180309hi_0082.jpg まず、石破氏による講演が行われました。石破氏はその冒頭、第二次世界大戦戦中・戦後にかけて長らくイギリスの首相を務めたウィンストン・チャーチルの「民主主義は最悪の政治形態であると言える。ただし、これまで試されてきたいかなる政治制度を除けば」や、古代ギリシャの哲学者・ソクラテスの「悪法もまた法なり」といった名言に言及。

 その上で、「民主主義それ自体が素晴らしいわけではない。短所もある。決定に時間がかかるし、必ずしも正しい結論を導き出せるとは限らない」としつつ、それにもかかわらず、民主主義に正統性が認められるのは、プロセス、手続的な適正を重視しているからであると述べました。

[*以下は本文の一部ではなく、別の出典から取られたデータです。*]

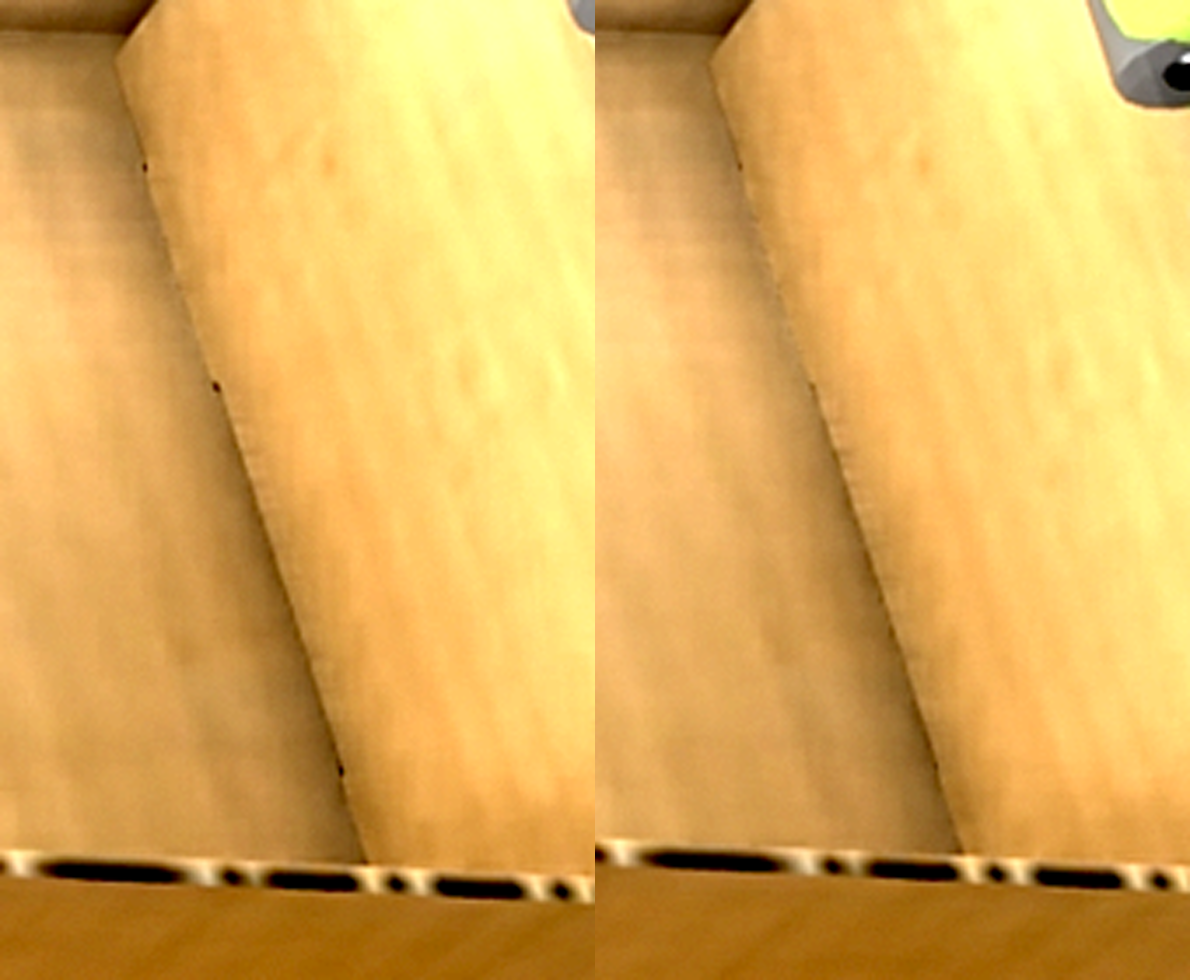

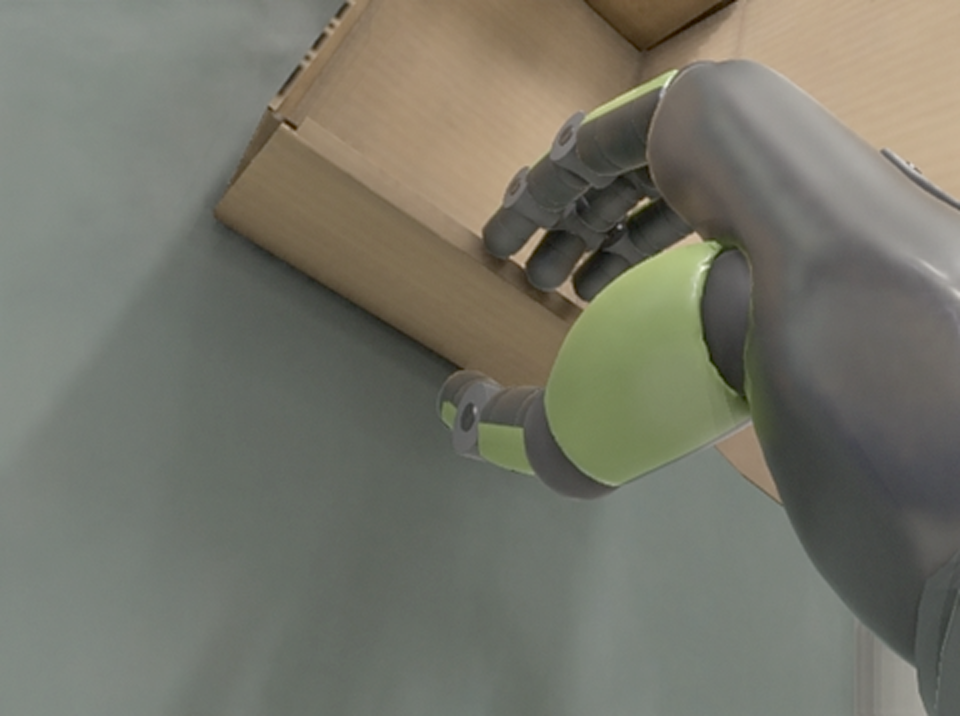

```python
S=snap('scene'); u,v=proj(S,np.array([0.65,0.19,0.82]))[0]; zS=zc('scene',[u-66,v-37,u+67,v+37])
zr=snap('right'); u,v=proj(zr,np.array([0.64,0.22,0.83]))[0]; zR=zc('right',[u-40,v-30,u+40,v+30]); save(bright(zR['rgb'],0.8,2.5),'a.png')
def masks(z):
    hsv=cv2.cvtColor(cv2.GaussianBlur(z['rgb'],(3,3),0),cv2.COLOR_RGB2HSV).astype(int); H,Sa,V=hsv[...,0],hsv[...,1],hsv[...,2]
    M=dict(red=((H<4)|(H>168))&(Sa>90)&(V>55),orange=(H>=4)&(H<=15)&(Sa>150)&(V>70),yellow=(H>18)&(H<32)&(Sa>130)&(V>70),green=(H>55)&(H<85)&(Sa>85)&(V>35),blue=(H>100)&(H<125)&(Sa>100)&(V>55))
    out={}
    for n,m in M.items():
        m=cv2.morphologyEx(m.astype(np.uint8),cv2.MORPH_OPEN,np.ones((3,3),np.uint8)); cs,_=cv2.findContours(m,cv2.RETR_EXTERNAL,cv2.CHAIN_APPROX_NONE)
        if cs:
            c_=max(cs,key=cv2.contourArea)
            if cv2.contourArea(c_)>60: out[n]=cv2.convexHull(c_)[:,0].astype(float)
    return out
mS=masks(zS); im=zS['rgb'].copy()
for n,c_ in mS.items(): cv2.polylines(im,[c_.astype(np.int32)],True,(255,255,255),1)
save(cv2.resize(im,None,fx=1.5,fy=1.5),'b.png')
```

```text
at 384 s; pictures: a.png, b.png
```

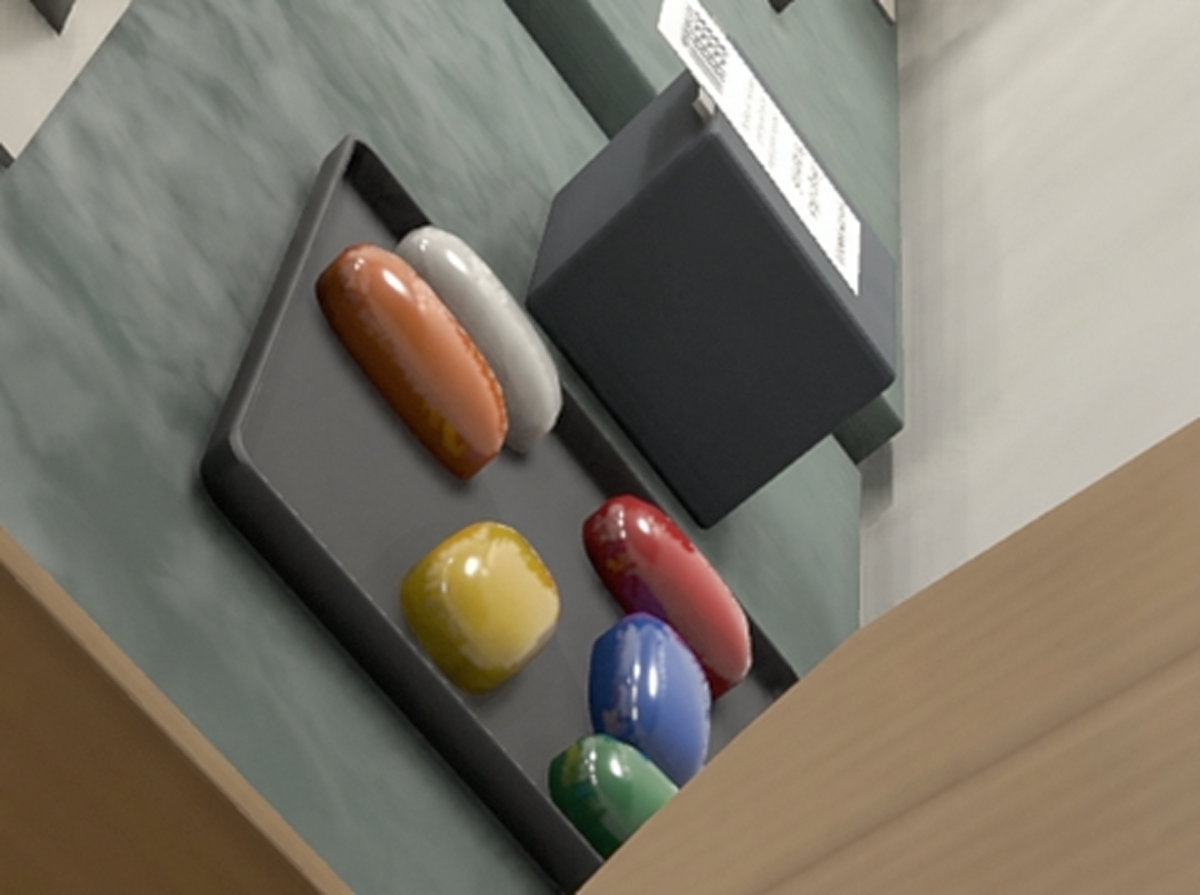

 さらに、「民主主義は独裁と対立的な概念ではなくむしろ親和的」とし、ドイツの哲学者・ニーチェがかつて、「狂気は個人にあっては稀なことである。しかし集団・民族・時代にあっては通例である」と述べていた旨を紹介しつつ、民主主義が独裁や狂気を生み出さず、なおかつ「なるべく良い結論」を導き出すためにもプロセスの適正を確保することの重要性を説きました。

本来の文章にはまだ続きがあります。